- Born: 7 August 1998 (age 28) Chongqing, China

Gymnastics career
- Discipline: Rhythmic gymnastics
- Country represented: China (2019-2024)
- Club: Shanghai Province
- Head coach: Sun Dan
- Medal record
Rhythmic Gymnastics
Representing China
Olympic Games
| Gold medal – first place | 2024 Paris | Group all-around |
World Championships
| Gold medal – first place | 2023 Valencia | 5 Hoops |
| Silver medal – second place | 2023 Valencia | Group All-around |
| Silver medal – second place | 2023 Valencia | 3 Ribbons + 2 Balls |
Asian Championships
| Gold medal – first place | 2023 Manila | Group All-Around |
| Gold medal – first place | 2023 Manila | 5 Hoops |
| Gold medal – first place | 2023 Manila | 3 Ribbons + 2 Balls |
| Bronze medal – third place | 2023 Manila | Team |
| Bronze medal – third place | 2019 Pattaya | Group All-around |
| Bronze medal – third place | 2019 Pattaya | 5 Balls |
| Silver medal – second place | 2019 Pattaya | 3 Hoops + 2 Clubs |

= Guo Qiqi =

Chinese rhythmic gymnast

Guo Qiqi (Chinese: 郭崎琪; born 7 August 1998) is a Chinese rhythmic gymnast. She is the 2024 Olympic group all-around champion and the 2023 World group all-around silver medalist. She competed in the group all-around at the 2020 Olympic Games where the Chinese group finished fourth.

== Career ==
Guo began rhythmic gymnastics when she was six years old.
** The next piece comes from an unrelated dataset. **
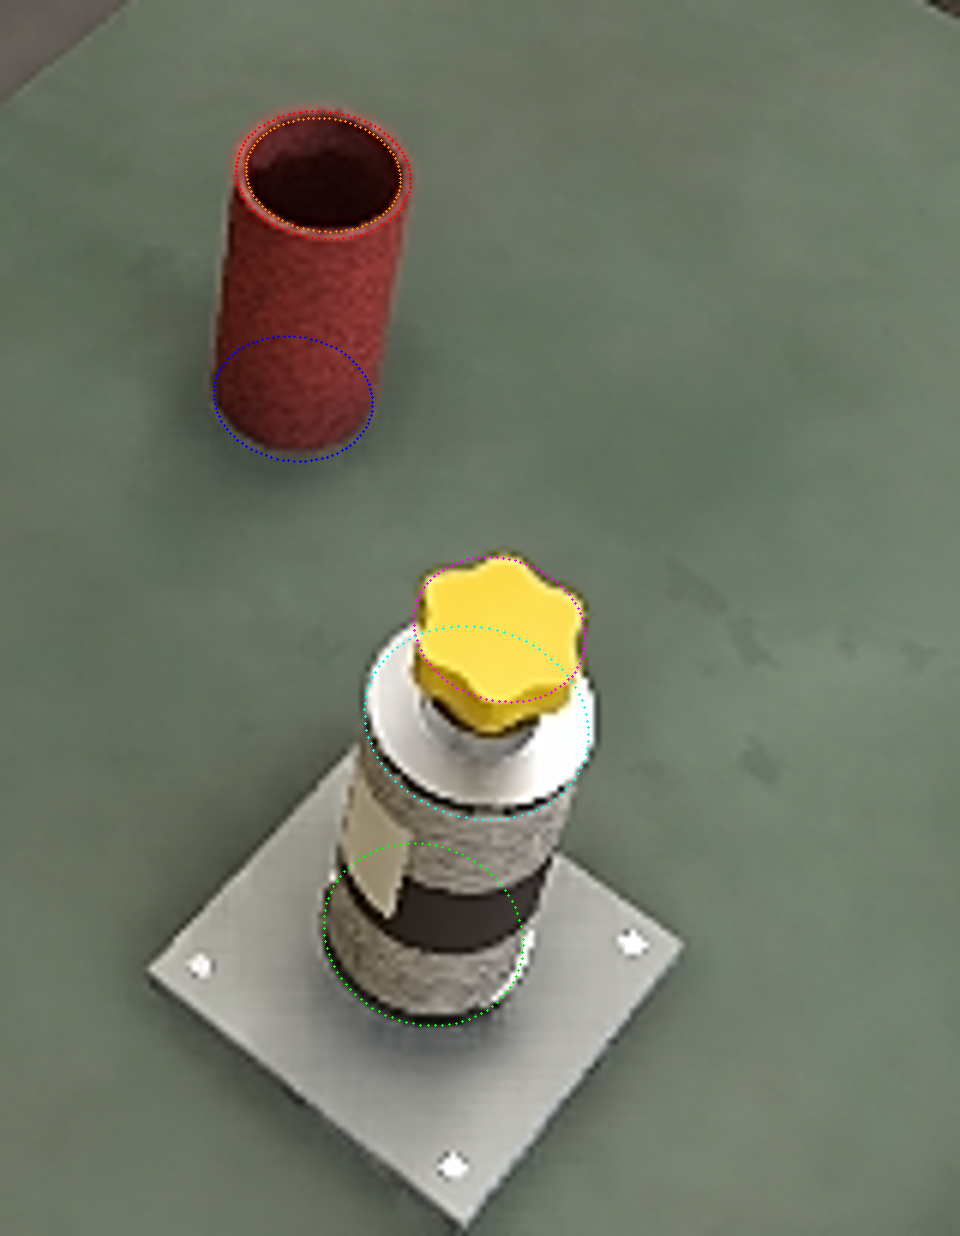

Guo was selected to compete for the Chinese group at the 2019 World Championships alongside Hao Ting, Hu Yuhui, Huang Zhangjiayang, Liu Xin, and Xu Yanshu. Guo competed in the 5 balls routine but not in the 3 hoops + 4 clubs routine. The Chinese group together finished seventh in the all-around final. Additionally, the 5 balls group qualified for the event final where they finished fifth.
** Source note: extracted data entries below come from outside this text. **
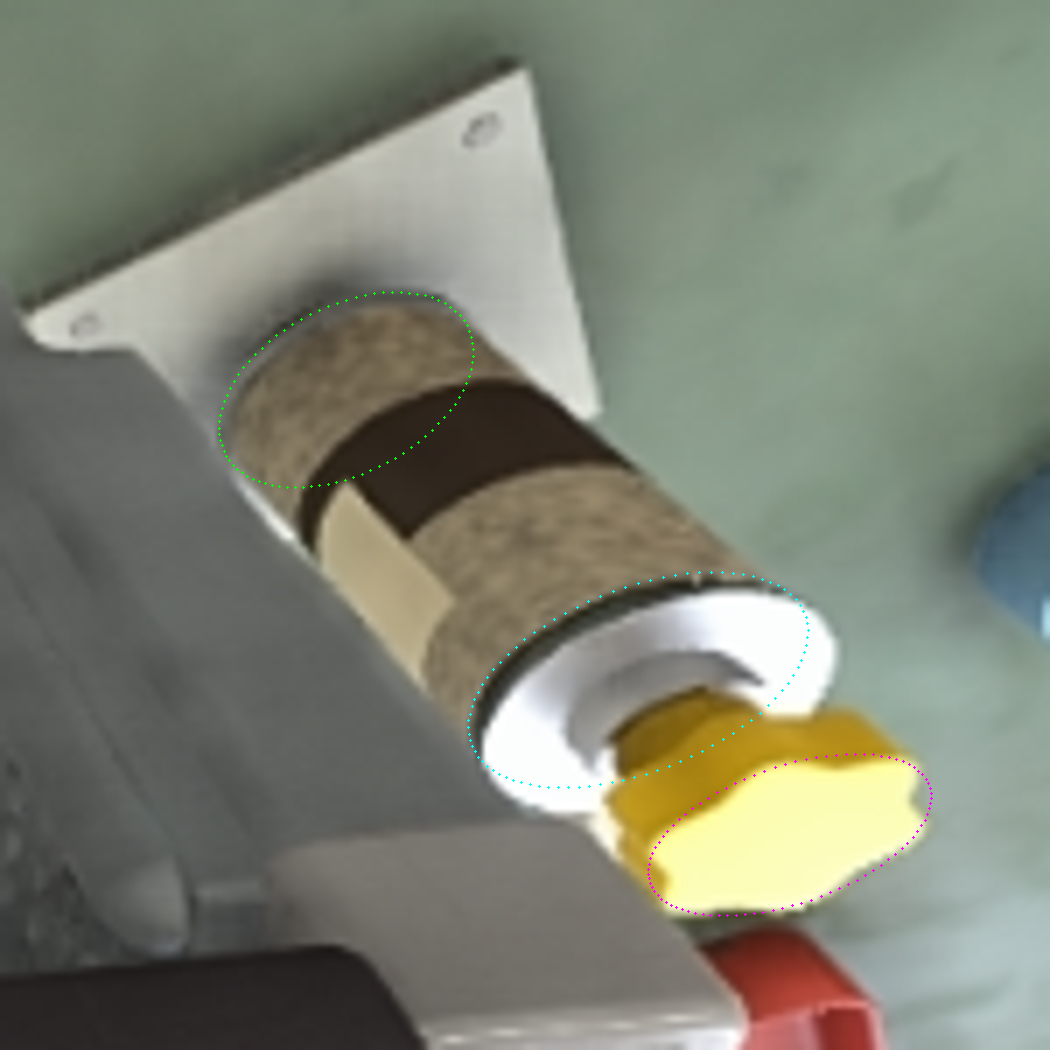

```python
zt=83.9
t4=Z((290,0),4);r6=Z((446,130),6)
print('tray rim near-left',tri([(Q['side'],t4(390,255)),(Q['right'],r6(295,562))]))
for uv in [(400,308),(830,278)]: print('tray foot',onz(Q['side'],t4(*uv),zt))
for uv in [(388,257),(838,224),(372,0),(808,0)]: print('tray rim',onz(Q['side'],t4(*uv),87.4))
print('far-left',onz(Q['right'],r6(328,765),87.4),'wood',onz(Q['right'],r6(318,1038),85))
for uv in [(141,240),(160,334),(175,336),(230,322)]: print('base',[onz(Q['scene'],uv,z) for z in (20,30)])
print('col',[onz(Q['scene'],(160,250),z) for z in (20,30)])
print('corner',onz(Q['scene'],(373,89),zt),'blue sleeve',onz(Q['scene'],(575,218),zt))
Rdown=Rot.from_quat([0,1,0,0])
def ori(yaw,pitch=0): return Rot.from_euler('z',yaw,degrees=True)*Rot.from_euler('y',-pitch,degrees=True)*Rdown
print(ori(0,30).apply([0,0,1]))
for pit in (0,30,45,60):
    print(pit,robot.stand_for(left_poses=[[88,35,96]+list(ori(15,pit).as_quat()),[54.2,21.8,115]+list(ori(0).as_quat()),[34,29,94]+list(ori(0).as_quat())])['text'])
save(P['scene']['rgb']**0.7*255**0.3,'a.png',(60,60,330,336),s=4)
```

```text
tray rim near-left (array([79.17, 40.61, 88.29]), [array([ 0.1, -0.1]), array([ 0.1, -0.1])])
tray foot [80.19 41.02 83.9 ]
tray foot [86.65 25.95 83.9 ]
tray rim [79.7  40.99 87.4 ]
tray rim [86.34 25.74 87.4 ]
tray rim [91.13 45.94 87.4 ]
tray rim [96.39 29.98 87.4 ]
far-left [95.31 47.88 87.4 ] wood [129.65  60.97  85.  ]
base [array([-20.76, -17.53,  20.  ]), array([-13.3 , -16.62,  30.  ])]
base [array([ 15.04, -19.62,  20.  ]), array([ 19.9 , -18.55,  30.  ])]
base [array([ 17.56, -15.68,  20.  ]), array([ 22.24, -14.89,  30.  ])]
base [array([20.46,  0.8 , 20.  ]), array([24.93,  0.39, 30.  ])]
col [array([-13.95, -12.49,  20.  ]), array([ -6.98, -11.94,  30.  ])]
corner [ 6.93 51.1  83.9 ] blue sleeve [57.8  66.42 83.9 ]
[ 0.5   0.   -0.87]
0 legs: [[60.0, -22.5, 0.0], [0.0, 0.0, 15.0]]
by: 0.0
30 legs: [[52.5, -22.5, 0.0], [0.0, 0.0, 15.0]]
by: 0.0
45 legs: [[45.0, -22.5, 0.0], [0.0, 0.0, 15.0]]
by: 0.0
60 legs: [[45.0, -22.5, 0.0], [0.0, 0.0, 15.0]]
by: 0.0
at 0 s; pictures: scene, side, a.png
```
Guo was selected to represent China at the 2020 Summer Olympics in the group all-around alongside Hao Ting, Huang Zhangjiayang, Liu Xin, and Xu Yanshu. In the qualification round, they finished fifth and qualified into the final where they finished fourth behind Bulgaria, Russia, and Italy. The same group then competed at the 2021 World Championships and finished fifth in the group all-around. In the event finals, they finished fifth in 5 balls and fourth in 3 hoops + 4 clubs.

Guo won a bronze medal in the group all-around and a silver medal in 5 hoops at the 2022 Pesaro World Cup. She competed at the 2022 World Championships in Sofia and helped the Chinese group finish seventh in the all-around. In the event finals, they finished seventh in 5 hoops and fourth in 3 ribbons + 2 balls.
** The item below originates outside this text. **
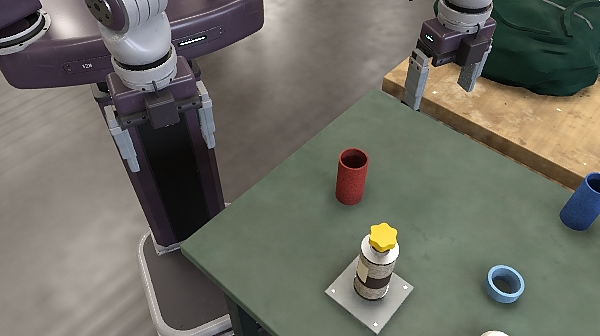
At the 2023 Tashkent World Cup, Guo and the Chinese group swept the gold medals in the all-around and in both event finals. Weeks later she won gold in the All-Around and silver in the two event finals in Baku. From 31 May to 3 June the group competed at the Asian Championships in Manila, winning bronze in teams along individuals Wang Zilu, Zhao Yating and Zhao Yue, gold in the All-Around, with 5 hoops and with 3 ribbons & 2 balls. In July she travelled to Milan for the last World Cup of the season, getting bronze in the All-Around and with 3 ribbons & 2 balls. in late August Xinyi was selected for the World Championships in Valencia, winning silver in the All-Around and with 3 ribbons & 2 balls as well an historical gold medal with 5 hoops.

In March 2024 she took part in the World Cup in Athens, winning bronze in the All-Around and the two event finals. A month later in Baku they were 5th overall, 4th with 5 hoops, and 5th in the mixed event in Tashkent. In June the group participated in the stage in Milan, winning gold overall and with 5 hoops as well as silver in the mixed event. In August Qiqi, Wang Lanjing, Ding Xinyi, Hao Ting and Huang Zhangjiayang were selected for the Olympic Games in Paris. There they won an historical gold medal in the final, being only the second time China medalled in the event after 2008's silver.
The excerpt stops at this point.